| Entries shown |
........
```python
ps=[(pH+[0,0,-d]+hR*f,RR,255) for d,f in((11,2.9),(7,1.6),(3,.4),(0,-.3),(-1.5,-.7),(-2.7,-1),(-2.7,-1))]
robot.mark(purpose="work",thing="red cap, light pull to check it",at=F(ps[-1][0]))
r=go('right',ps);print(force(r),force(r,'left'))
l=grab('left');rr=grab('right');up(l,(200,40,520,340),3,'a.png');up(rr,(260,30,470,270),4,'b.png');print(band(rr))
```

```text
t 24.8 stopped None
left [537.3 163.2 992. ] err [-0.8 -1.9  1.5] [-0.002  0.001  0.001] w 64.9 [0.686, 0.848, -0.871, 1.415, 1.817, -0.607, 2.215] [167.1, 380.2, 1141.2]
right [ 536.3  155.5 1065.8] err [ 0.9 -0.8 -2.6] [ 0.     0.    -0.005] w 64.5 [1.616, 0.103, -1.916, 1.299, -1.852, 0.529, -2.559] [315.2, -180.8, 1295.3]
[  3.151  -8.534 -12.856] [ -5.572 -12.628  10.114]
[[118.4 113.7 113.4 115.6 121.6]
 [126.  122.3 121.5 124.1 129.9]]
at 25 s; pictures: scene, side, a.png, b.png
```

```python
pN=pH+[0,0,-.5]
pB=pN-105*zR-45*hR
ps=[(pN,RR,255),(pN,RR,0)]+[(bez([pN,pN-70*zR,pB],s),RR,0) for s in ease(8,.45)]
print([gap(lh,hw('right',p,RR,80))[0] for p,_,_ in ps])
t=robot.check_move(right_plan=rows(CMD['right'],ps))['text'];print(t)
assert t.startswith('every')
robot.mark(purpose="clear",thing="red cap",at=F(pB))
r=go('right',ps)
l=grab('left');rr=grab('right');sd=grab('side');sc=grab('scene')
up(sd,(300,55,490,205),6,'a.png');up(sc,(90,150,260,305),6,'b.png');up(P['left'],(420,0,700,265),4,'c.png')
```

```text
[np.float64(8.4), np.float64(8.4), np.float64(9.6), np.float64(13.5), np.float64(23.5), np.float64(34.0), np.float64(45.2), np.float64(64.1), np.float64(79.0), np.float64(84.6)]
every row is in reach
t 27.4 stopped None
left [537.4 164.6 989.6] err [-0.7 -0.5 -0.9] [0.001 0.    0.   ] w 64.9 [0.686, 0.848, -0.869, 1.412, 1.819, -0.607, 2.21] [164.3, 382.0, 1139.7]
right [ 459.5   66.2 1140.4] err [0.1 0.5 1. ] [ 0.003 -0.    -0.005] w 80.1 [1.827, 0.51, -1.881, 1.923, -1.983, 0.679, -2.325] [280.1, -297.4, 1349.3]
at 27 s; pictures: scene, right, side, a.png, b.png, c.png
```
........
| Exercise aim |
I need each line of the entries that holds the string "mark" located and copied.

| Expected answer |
robot.mark(purpose="work",thing="red cap, light pull to check it",at=F(ps[-1][0]))
robot.mark(purpose="clear",thing="red cap",at=F(pB))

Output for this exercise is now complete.